There were sales posted everywhere. But one needed a calculator to figure out the price of a shirt that was reduced by 50 pct on top of the earlier discount of 3o pct. from an original price that was somewhere in a computer in another city.

My unofficial survey of the economy's seasonal recovery at the mall showed that the two best sellers were popcorn and stiff coffee. It will take a few months, however, for these numbers to show up on the next economic report. Meantime, I hope to enjoy continued success in evading the strollers.


Sunday, January 3, 2010

Dr. Hume to Tiger: Rise to Christianity!

THE HIGH PRIEST of Fox News, Brit Hume, has a word for Tiger Woods to rehab him from his marital troubles: Christianity. Hume, who is turning from news hawking to spiritual guidance in his lofty role as a Fox analyst, urged Woods on Sunday to find salvation by converting from Buddhism to the Christian faith. Of Buddhism, Hume opined:

"The extent to which he can recover seems to me depends on his faith. He is said to be a Buddhist. I don't think that faith offers the kind of forgiveness and redemption that is offered by the Christian faith. My message to Tiger would be,'Tiger, turn to the Christian faith and you can make a total recovery and be a great example to the world.'"

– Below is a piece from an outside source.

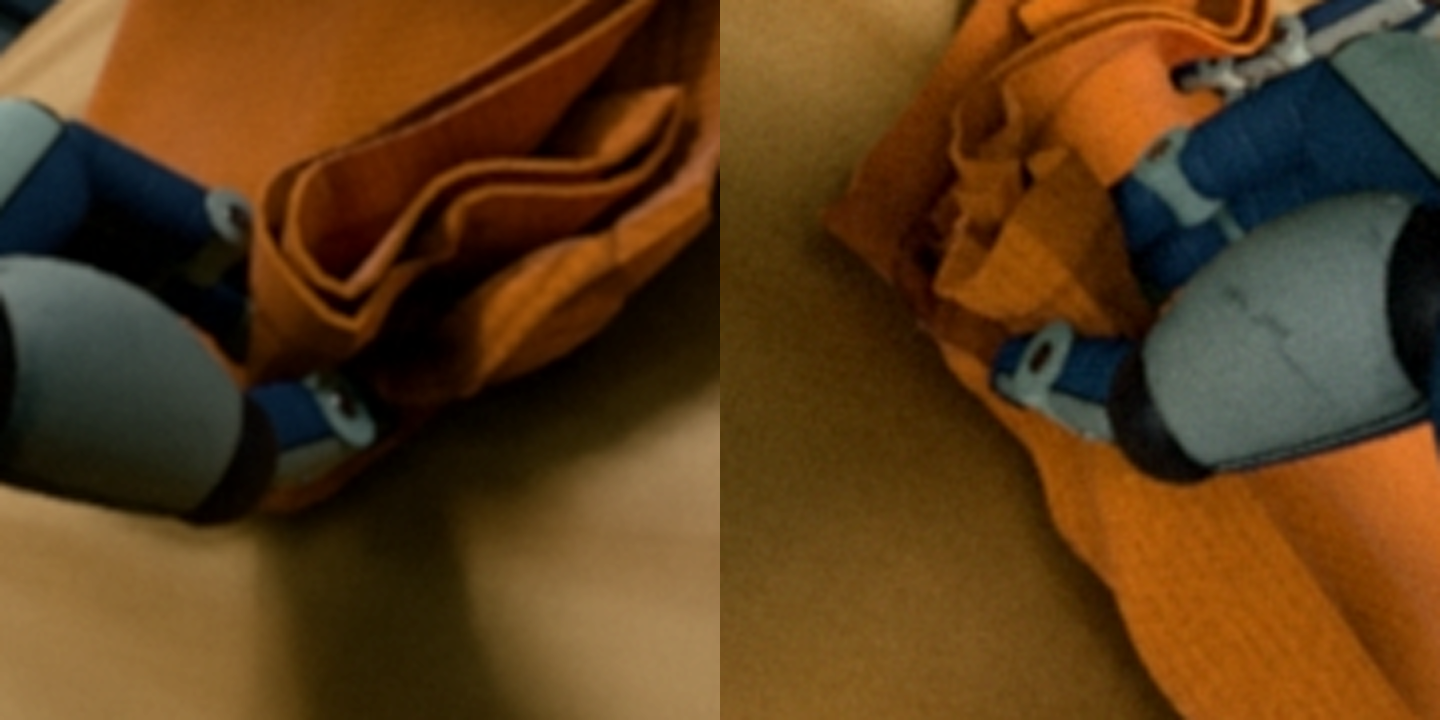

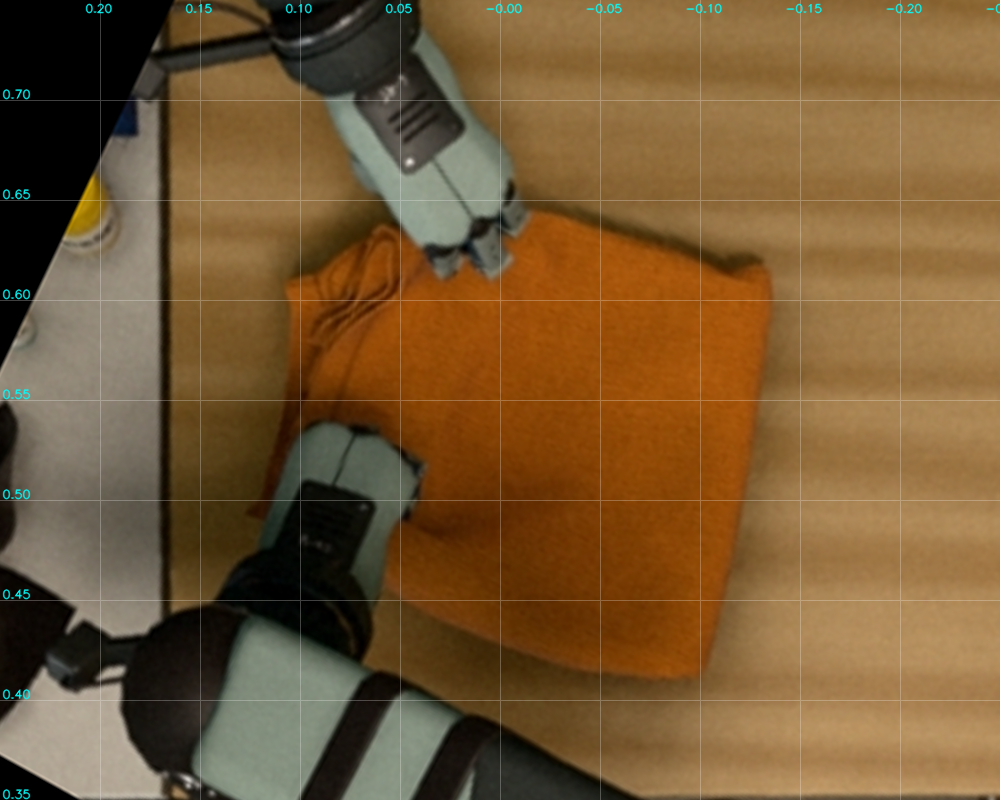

I think Tiger should at least be guaranteed that he would rise to the heights of such faithful Christian pols as John Ensign, Mark Sanford, David Vitter, Rudy Giuliani and Karl Rove, the latter being an ardent preacher of family values who is trudging through a divorce. Still, we should forgive Hume. He knows not of what he speaks.



Friday, January 1, 2010

GOP's field announcer "in good hands"

NEW YEAR'S NOTE: Are those 40 Republican "No" senators now relieved that
Rush Limbaugh's Cadillac health care coverage provided him the best possible chance for full recovery? As Limbaugh's back-up, Walter Williams , told his audience: Rush is resting comfortably and "in good hands".